‘Million Ways to Die’ is endurance test

June 11, 2014
Seth MacFarlane in A Million Ways to Die in the West

Seth MacFarlane has helped create perhaps the single best piece of work in his oeuvre. It's called "Cosmos," and can seen on television every Sunday night, as well as online for free.

Sadly, for filmgoers, he has decided to squeeze out a rancid pile of reheated humor and stale gags called "A Million Ways to Die in the West."

It's a one-gag Western wonder that gets long in the saddle within the first few minutes. Its primary conceit is taking shots and genre clichés through a modern lens. MacFarlane wants it to be so much more but cannot resist his potty-centric proclivities and makes the film feel "Dances with Wolves"-length, just with a lot more farts.

Perhaps emboldened by the smashing success of " Ted," MacFarlane decided to not only write and direct, but to cast himself as the romantic lead (perhaps for no other reason but an excuse to make out with Charlize Theron).

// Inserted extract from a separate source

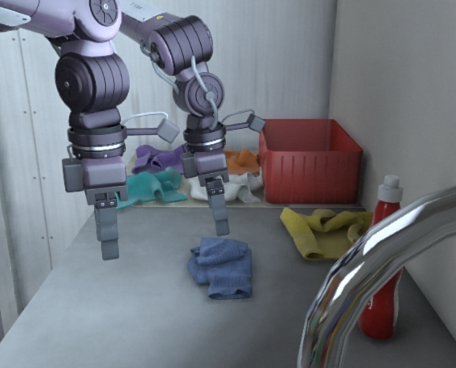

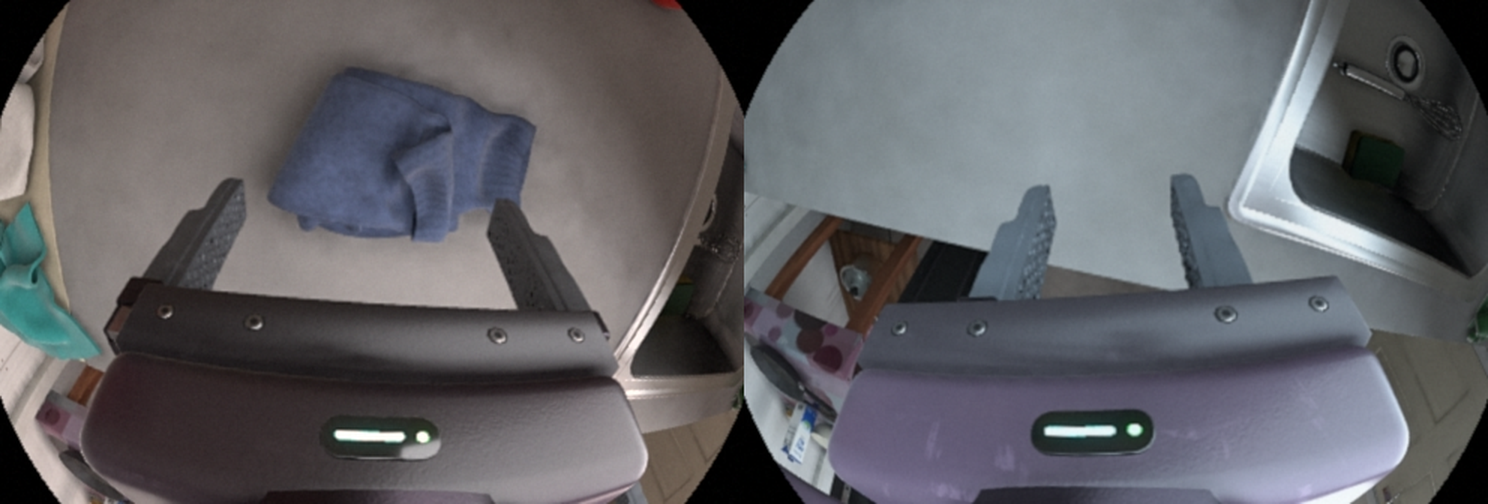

Set in a stereotypical sleepy Western town, MacFarlane plays mild mannered sheep farmer Albert Stark. He's an Old West version of a nerd: studied in languages, allergic to violence, awkward with the ladies and more interested in how startlingly easy it is to meet one's demise.

His lack of manliness has caused his girlfriend's (played by Amanda Seyfried) interest to wane, and seek comfort in the arms of the local moustachery (played by Neil Patrick Harris).

Lucky for Albert, things look up when Theron's mysterious Anna trots into town and shows him how to, um, handle his pistol. The rest merely plays out as a super-obvious romance with countless jokes involving excrement, sheep, flatulence, sheep, pubic areas, sheep and sometimes a mixture of the these items.

Liam Neeson, looking as though he was born to star in Westerns, pops up early on, only to vanish for the majority of the film until its final, laborious minutes. There are a few other non-sequitur moments that are strangely out of place, gravely unfunny, or both (Ryan Reynolds shows up for nanosecond, only to shrug and then get shot).

I have tried countless times to make peace with "Family Guy," only to repeatedly reach the end wondering the key to its longevity. I'm not one who's easily offended, so I can overlook the endless stream of crotch-centered comedy. It's just that there seems to be no glue that binds the gags together. It operates more as though the jokes are written first, and the storyline is secondary in order to string them together.

It's the same fault that plagues such films as "Epic Movie," "Meet the Spartans," and others of that ilk. There are lazy references, but the central story provides us nothing in which we wish to invest our time. Perhaps this could be forgiven if the film kept the comedy at the same breakneck pace as packed into "Family Guy," but on numerous occasions, the film crawls on forever without a single zinger to cross the screen.

Add to all of this its just-shy-of-two-hour run-time, and "West" becomes a clock-checking endurance test of almost unbearable proportions. The film even fails to cash in on the promise of random death and destruction of its title. A few scenes already revealed in the trailer aside, there is not even a sense of random morbidity that could keep us on our toes.

Perhaps MacFarlane's next venture in film should take a cue from his "Cosmos" television show and focus on the future instead of living in the past.